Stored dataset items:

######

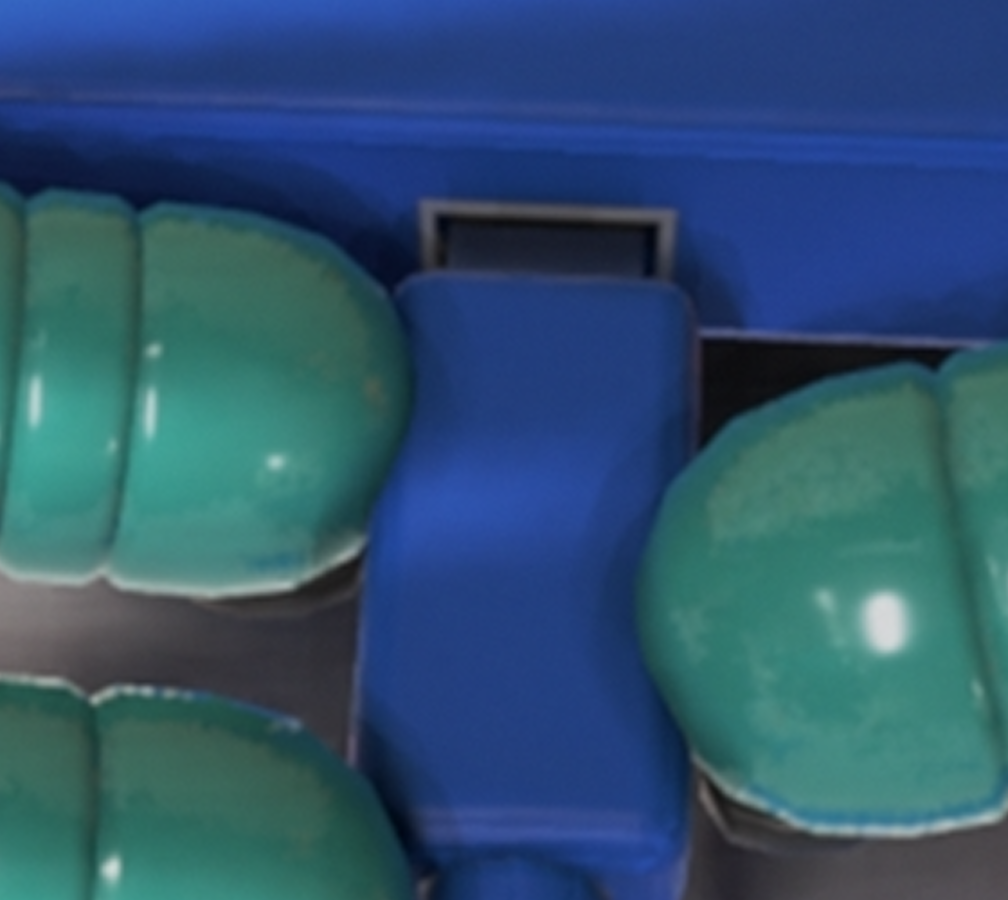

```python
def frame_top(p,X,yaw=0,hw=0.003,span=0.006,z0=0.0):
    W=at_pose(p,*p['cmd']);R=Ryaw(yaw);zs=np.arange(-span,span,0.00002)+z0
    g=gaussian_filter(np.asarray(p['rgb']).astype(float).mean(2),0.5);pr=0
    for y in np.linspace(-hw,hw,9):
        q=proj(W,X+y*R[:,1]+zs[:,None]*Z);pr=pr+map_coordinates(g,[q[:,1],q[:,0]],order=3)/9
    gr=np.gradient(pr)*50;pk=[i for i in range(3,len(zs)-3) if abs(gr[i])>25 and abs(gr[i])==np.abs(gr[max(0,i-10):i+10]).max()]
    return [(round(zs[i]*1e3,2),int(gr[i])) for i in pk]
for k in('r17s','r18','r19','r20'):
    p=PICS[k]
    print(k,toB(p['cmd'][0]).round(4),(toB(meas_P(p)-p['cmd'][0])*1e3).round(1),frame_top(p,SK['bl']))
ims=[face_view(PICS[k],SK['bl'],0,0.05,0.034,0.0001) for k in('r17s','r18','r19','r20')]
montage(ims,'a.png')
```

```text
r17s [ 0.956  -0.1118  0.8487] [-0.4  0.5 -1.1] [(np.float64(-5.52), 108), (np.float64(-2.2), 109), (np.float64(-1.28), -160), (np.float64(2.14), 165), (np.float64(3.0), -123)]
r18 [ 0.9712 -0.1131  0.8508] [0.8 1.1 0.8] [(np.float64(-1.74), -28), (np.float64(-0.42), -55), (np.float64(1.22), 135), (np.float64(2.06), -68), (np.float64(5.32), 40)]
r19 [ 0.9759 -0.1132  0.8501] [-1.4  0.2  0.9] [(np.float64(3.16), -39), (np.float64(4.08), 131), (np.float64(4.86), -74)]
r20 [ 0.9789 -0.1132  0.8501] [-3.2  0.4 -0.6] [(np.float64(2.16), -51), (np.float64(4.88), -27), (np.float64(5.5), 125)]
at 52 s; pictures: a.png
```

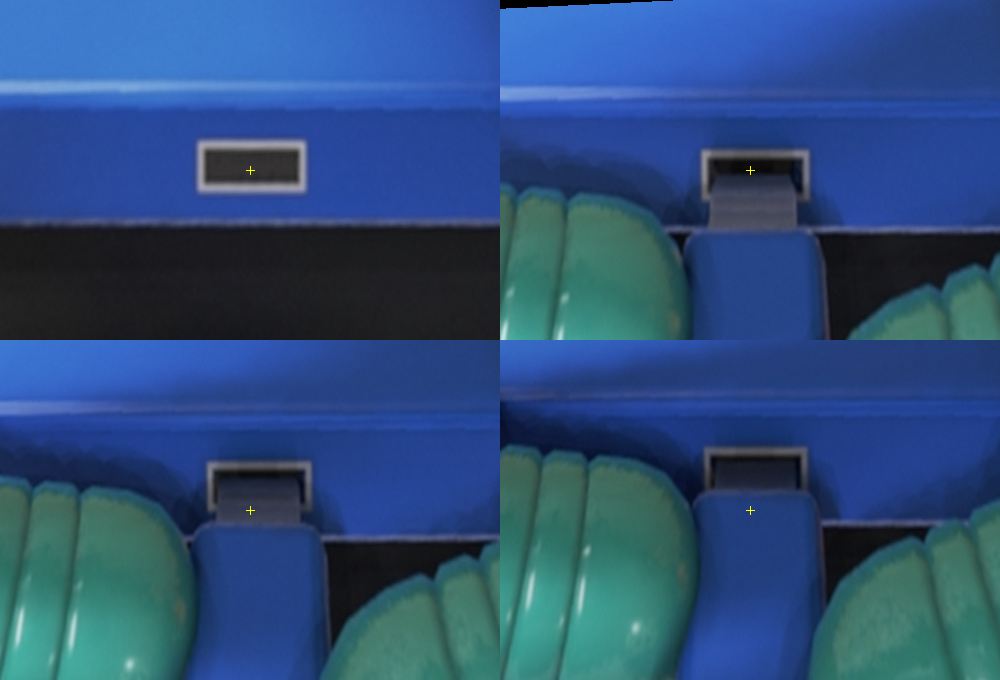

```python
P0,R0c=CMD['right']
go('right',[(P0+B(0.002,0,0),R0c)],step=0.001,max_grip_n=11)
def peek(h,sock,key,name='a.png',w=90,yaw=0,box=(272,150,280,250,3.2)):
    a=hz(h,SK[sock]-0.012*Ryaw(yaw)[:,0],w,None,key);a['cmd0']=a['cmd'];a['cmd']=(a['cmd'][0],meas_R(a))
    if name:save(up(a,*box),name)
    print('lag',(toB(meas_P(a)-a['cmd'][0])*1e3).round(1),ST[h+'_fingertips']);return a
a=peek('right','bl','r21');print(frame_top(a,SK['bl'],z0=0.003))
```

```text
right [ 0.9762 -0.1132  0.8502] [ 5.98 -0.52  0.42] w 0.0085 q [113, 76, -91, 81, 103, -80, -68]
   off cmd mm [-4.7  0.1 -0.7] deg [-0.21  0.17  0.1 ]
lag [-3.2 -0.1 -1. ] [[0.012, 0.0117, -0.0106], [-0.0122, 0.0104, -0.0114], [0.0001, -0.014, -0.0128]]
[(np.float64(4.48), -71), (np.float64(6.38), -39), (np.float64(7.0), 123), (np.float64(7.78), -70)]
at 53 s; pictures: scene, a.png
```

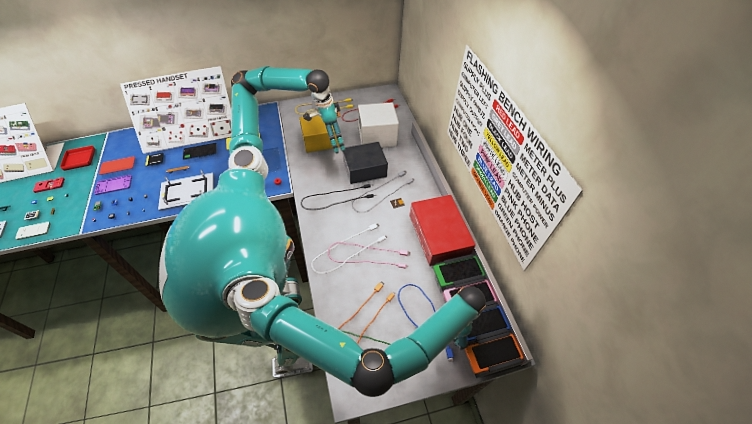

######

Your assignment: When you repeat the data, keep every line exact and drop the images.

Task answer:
```python
def frame_top(p,X,yaw=0,hw=0.003,span=0.006,z0=0.0):
    W=at_pose(p,*p['cmd']);R=Ryaw(yaw);zs=np.arange(-span,span,0.00002)+z0
    g=gaussian_filter(np.asarray(p['rgb']).astype(float).mean(2),0.5);pr=0
    for y in np.linspace(-hw,hw,9):
        q=proj(W,X+y*R[:,1]+zs[:,None]*Z);pr=pr+map_coordinates(g,[q[:,1],q[:,0]],order=3)/9
    gr=np.gradient(pr)*50;pk=[i for i in range(3,len(zs)-3) if abs(gr[i])>25 and abs(gr[i])==np.abs(gr[max(0,i-10):i+10]).max()]
    return [(round(zs[i]*1e3,2),int(gr[i])) for i in pk]
for k in('r17s','r18','r19','r20'):
    p=PICS[k]
    print(k,toB(p['cmd'][0]).round(4),(toB(meas_P(p)-p['cmd'][0])*1e3).round(1),frame_top(p,SK['bl']))
ims=[face_view(PICS[k],SK['bl'],0,0.05,0.034,0.0001) for k in('r17s','r18','r19','r20')]
montage(ims,'a.png')
```

```text
r17s [ 0.956  -0.1118  0.8487] [-0.4  0.5 -1.1] [(np.float64(-5.52), 108), (np.float64(-2.2), 109), (np.float64(-1.28), -160), (np.float64(2.14), 165), (np.float64(3.0), -123)]
r18 [ 0.9712 -0.1131  0.8508] [0.8 1.1 0.8] [(np.float64(-1.74), -28), (np.float64(-0.42), -55), (np.float64(1.22), 135), (np.float64(2.06), -68), (np.float64(5.32), 40)]
r19 [ 0.9759 -0.1132  0.8501] [-1.4  0.2  0.9] [(np.float64(3.16), -39), (np.float64(4.08), 131), (np.float64(4.86), -74)]
r20 [ 0.9789 -0.1132  0.8501] [-3.2  0.4 -0.6] [(np.float64(2.16), -51), (np.float64(4.88), -27), (np.float64(5.5), 125)]
at 52 s; pictures: a.png
```


```python
P0,R0c=CMD['right']
go('right',[(P0+B(0.002,0,0),R0c)],step=0.001,max_grip_n=11)
def peek(h,sock,key,name='a.png',w=90,yaw=0,box=(272,150,280,250,3.2)):
    a=hz(h,SK[sock]-0.012*Ryaw(yaw)[:,0],w,None,key);a['cmd0']=a['cmd'];a['cmd']=(a['cmd'][0],meas_R(a))
    if name:save(up(a,*box),name)
    print('lag',(toB(meas_P(a)-a['cmd'][0])*1e3).round(1),ST[h+'_fingertips']);return a
a=peek('right','bl','r21');print(frame_top(a,SK['bl'],z0=0.003))
```

```text
right [ 0.9762 -0.1132  0.8502] [ 5.98 -0.52  0.42] w 0.0085 q [113, 76, -91, 81, 103, -80, -68]
   off cmd mm [-4.7  0.1 -0.7] deg [-0.21  0.17  0.1 ]
lag [-3.2 -0.1 -1. ] [[0.012, 0.0117, -0.0106], [-0.0122, 0.0104, -0.0114], [0.0001, -0.014, -0.0128]]
[(np.float64(4.48), -71), (np.float64(6.38), -39), (np.float64(7.0), 123), (np.float64(7.78), -70)]
at 53 s; pictures: scene, a.png
```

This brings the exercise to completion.